State authorities, after numerous requests by The Herald for public records involving the death, say they are now intensifying their investigation and looking at the possible allegations of abuse against Hill.
George Havens, chief investigator for the Dade state attorney's office, would not elaborate, but confirmed that "there is new information which has come to light and we're looking at it." Medy has been interviewed by Metro-Dade homicide investigators and has been asked to take a polygraph test, which he agreed to do.
Hill was never interviewed by police at the time of Daniels' death. But few, including Hill, now believe Daniels' death was caused by a fatal fall on his wheelchair.
"It was alleged that somebody in the cottage hit him," Hill said. "I didn't want to get myself involved with it. Administration have always told us, 'Look, if there's a problem in this building involving questioning by the police and everything, send the police to the front office. We'll handle it from there.' "
In Hill's letter of dismissal obtained by The Herald and dated July 1, 1991, Hill was accused of withholding food from Cornell Williams, a resident, as punishment, twisting his arm behind his body and locking his partially paralyzed arm over the back of the wheelchair to restrict movement.
He was also accused of slapping him in the head and face, using his elbow to deliver a blow to the chest and abdomen, dumping him onto the floor from his wheelchair and tying a sock through the spokes of his wheelchair to keep it from moving.
Hill, who had received two stellar performance evaluations before his firing, appealed the dismissal, saying he never "intentionally or willfully abused" anyone. The appeal has been denied.
"I honestly felt that I was doing something good and something constructive for the benefit of the residents," Hill added. "As far as being aggressive to them . . . no way."
Two men testified against Hill in his state appeal hearing. One was Medy. The other was Moses Monroe, another aide. William Salmon, a Florida hearing officer, found both men to be credible witnesses, although they obviously feared Hill.
"Medy and Monroe candidly admitted that they were afraid of him because of their subordinate positions. . . . However, together they presented a credible version that Hill physically abused a client," Salmon said.
Hill says the two men were going after him, but he says he doesn't know why. And the Landmark administration, he says, wanted to make an example of him because the center was under fire for not acting swiftly and aggressively on complaints of abuse and neglect.
An internal investigation conducted by HRS during Hill's firing noted several problems in the Leon cottage where Hill worked and Daniels lived before his death.
In April 1991, a special investigative committee found that workers were not properly trained in behavioral techniques, that accident reports were not being completed when required and that residents "were having their rights violated on a consistent basis."
But the problems with Hill and the Leon cottage were never linked to Daniels' death -- until now.

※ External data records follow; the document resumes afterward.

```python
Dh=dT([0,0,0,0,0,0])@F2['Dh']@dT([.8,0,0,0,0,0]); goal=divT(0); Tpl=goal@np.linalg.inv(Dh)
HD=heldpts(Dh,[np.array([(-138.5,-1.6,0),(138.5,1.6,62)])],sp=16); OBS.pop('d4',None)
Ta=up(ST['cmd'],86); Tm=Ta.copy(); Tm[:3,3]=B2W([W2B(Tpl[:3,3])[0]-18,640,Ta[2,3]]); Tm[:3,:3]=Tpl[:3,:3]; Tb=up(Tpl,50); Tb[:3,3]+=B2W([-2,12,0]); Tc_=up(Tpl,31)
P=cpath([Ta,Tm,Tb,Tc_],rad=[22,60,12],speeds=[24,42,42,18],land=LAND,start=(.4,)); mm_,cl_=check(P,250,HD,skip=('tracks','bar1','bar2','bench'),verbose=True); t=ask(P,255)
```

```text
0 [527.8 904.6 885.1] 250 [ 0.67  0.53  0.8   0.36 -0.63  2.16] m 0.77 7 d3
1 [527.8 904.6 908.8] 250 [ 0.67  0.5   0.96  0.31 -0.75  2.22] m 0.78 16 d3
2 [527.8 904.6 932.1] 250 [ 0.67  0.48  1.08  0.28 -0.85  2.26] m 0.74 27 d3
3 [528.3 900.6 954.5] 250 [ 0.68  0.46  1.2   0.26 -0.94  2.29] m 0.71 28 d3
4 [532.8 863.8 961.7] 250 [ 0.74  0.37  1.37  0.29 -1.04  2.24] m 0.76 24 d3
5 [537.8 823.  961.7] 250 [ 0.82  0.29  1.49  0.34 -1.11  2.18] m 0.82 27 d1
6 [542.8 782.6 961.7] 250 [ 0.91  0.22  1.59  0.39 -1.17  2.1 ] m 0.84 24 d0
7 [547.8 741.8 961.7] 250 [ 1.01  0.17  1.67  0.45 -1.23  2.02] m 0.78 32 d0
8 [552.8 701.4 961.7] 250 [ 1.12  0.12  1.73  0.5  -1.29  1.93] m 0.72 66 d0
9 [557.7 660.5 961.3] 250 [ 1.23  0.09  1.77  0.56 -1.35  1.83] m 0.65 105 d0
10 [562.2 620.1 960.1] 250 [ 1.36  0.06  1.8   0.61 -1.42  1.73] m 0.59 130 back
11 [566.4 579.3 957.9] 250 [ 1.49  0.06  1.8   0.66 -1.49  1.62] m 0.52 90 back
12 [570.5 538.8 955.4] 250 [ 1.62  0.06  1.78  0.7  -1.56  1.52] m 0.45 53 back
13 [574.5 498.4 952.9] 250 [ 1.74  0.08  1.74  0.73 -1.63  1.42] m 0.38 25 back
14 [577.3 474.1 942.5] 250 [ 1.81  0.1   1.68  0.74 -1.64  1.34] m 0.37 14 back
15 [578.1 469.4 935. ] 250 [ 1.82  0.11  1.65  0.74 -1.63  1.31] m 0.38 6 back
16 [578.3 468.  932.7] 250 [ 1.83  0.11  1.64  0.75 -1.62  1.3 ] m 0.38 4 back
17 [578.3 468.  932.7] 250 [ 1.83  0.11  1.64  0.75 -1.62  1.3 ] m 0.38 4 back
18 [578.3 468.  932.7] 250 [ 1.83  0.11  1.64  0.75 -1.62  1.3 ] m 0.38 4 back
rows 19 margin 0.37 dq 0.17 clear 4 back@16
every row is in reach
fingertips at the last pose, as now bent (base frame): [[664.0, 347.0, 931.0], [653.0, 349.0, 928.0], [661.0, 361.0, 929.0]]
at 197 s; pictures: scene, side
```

Barbara Daniels, a school cafeteria worker in Stuart, has filed a wrongful-death suit against the state. She learned of her son's death three days later in a Western Union telegram:
"We regret to inform you that your son, Richard Daniels, has passed away. We attempted to contact you today without success. Therefore, we are sending you this telegram."
"All these years, and that's what I got, that's what I have left," Barbara Daniels said. "It just breaks your heart, not just for me because I lost my son, but for all the kids who are still out there. I know something went wrong, very wrong."